Otovo (OB:OTOVO) is down 18% this week, but still offers shareholders a splendid 3-year CAGR of 27%
Otovo AS (OB:OTOVO) Shareholders may be worried after seeing the stock price drop 29% last month. But that doesn’t change the fact that returns over the past three years have been very strong. In fact, the stock price is up 106% from three years ago. After a run like that, some may not be surprised to see moderate prices. Fundamental trading performance will ultimately dictate whether the top is in place or if this is a great buying opportunity.
Given that long-term performance has been good but there has been a recent pullback of 18%, let’s see if the fundamentals match the stock price.

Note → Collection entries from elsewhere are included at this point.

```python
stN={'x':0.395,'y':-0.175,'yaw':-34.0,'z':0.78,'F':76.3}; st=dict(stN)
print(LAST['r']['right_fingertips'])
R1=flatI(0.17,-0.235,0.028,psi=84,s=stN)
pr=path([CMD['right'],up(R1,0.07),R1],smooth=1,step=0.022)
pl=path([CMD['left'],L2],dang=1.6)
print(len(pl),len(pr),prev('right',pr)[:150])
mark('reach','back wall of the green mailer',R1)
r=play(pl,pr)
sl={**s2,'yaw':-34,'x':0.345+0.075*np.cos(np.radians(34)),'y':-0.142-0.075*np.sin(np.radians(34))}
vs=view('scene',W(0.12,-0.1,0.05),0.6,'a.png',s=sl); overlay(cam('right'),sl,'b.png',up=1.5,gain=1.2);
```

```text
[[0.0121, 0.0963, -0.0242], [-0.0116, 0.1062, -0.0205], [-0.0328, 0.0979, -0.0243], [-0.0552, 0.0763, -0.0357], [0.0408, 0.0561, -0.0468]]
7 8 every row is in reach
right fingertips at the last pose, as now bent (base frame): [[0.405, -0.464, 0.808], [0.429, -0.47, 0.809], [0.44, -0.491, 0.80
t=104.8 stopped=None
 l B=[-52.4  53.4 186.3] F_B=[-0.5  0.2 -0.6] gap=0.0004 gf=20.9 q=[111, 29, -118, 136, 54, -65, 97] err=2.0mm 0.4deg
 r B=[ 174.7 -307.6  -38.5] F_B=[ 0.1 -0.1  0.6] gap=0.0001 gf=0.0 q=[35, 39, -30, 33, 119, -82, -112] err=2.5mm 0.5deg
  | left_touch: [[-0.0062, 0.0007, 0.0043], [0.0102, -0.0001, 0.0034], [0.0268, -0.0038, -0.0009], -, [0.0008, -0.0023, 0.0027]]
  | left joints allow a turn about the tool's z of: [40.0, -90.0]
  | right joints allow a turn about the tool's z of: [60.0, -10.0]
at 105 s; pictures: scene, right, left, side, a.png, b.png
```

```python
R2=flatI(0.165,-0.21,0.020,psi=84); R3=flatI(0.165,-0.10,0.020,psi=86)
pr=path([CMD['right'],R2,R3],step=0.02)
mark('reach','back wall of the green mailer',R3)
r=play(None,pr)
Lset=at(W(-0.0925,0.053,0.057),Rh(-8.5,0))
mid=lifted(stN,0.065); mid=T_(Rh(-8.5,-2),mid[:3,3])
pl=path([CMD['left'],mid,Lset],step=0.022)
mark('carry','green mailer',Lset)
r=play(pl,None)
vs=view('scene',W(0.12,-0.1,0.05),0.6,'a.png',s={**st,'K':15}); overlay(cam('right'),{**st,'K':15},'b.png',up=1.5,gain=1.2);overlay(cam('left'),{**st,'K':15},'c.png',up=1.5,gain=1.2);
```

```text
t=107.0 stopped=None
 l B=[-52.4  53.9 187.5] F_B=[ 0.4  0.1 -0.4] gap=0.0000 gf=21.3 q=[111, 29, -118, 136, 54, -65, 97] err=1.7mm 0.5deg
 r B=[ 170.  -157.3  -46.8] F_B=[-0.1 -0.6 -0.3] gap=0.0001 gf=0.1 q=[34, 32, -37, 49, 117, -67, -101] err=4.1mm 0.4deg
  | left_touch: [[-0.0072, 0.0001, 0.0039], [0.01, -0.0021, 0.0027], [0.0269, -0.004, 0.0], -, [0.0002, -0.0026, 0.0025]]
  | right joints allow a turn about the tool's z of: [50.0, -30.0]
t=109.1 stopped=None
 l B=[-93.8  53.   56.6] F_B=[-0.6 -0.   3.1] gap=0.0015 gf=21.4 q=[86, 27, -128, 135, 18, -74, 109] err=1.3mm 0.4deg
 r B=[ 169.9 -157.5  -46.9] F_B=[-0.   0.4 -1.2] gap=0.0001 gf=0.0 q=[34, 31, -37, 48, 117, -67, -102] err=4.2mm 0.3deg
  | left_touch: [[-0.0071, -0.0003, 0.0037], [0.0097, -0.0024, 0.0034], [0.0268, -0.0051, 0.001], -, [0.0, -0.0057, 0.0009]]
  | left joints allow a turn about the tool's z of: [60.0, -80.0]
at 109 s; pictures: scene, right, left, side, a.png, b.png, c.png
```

Check out our latest analysis for Otovo
Otovo has not been profitable for the last twelve months, we are unlikely to see a strong correlation between its share price and its earnings per share (EPS). Income is arguably our second best option. Shareholders of unprofitable companies generally expect strong revenue growth. As you can imagine, rapid revenue growth, when sustained, often results in rapid profit growth.
Otovo’s revenue grew 21% every year over three years. That’s a lot better than most loss-making companies. Along the way, the stock price has gained 27% annually, a solid pop by our standards. This suggests that the market has recognized the progress made by the company, at least to a significant extent. Nonetheless, we’d say Otovo is still worth investigating – successful businesses can often continue to grow for long periods of time.
You can see how earnings and income have changed over time below (find out the exact values by clicking on the image).
It is good to see that there has been significant insider buying over the past three months. This is a positive point. That said, we believe earnings and revenue growth trends are even more important factors to consider. Dive deeper into revenue with this interactive chart from Otovo profit, turnover and cash flow.
A different perspective
The last twelve months have not been great for Otovo shares, which have cost holders 27%, while the market was at the top about 14%. However, keep in mind that even the best stocks will sometimes underperform the market over a twelve month period. Investors are up over three years, booking 27% annually, much better than more recent returns. Sometimes when a good quality long term gainer has a weak period it turns out to be an opportunity, but you really need to be sure the quality is there. While it is worth considering the various impacts that market conditions can have on the stock price, there are other, even more important factors. To this end, you should be aware of the 2 warning signs we spotted with Otovo.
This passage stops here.